Peptides Derived from the Histidine-Proline Domain of the Histidine-Proline-Rich Glycoprotein Bind to Tropomyosin and Have Antiangiogenic and Antitumor Activities

Fernando Doñate1, Jose C. Juarez1, Xiaojun Guan1, Natalya V. Shipulina2, Marian L. Plunkett1, Ziva Tel-Tsur1, David E. Shaw1,3, William T. Morgan2 and Andrew P. Mazar1

1 Attenuon, LLC, San Diego, California; 2 Division of Molecular Biology and Biochemistry, School of Biological Sciences, University of Missouri–Kansas City, Kansas City, Missouri; and 3 D. E. Shaw Research and Development, LLC, New York, NY

The antiangiogenic activity of the multidomain plasma protein histidine-proline-rich glycoprotein (HPRG) is localized to its histidine-proline–rich (H/P) domain and has recently been shown to be mediated, at least partially, through binding to cell-surface tropomyosin in fibroblast growth factor-2-activated endothelial cells (X. Guan et al., Thromb Haemost, in press).

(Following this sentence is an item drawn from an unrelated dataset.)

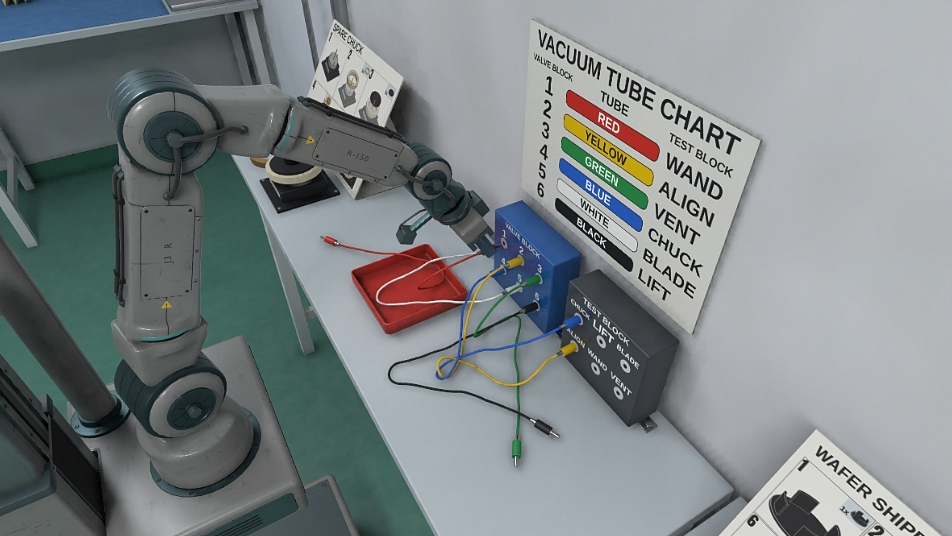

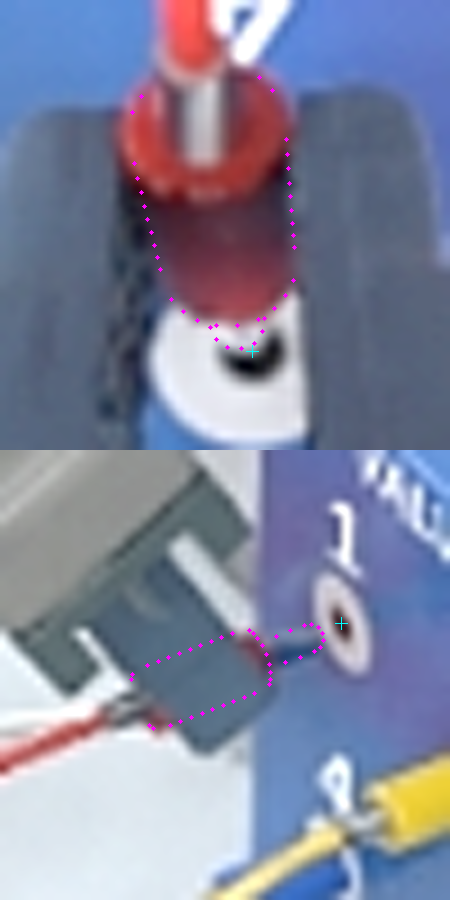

HPRG and its H/P domain, but not the other domains of HPRG, bind specifically and with high affinity to tropomyosin. In this study, we characterize the interaction of the H/P domain with tropomyosin and delineate the region within the H/P domain responsible for that interaction. The H/P domain of HPRG consists mostly of repetitions of the consensus sequence [H/P][H/P]PHG. Applying an in vitro tropomyosin binding assay, we demonstrate that the synthetic peptide HHPHG binds to tropomyosin in vitro and inhibits angiogenesis and tumor growth in vivo. The affinity for tropomyosin increases exponentially upon multimerization of the HHPHG sequence, with a concurrent increase in antiangiogenic activity. Specifically, the tetramer (HHPHG)4 has significant antiangiogenic activity in the Matrigel plug model (IC50 ~600 nM) and antitumor effects in two syngeneic mouse tumor models. Thus, we show that a 16-mer peptide analogue mimics the antiangiogenic activity of intact HPRG and is also able to inhibit tumor growth, suggesting that cell surface tropomyosin may represent a novel antiangiogenic target for the treatment of cancer.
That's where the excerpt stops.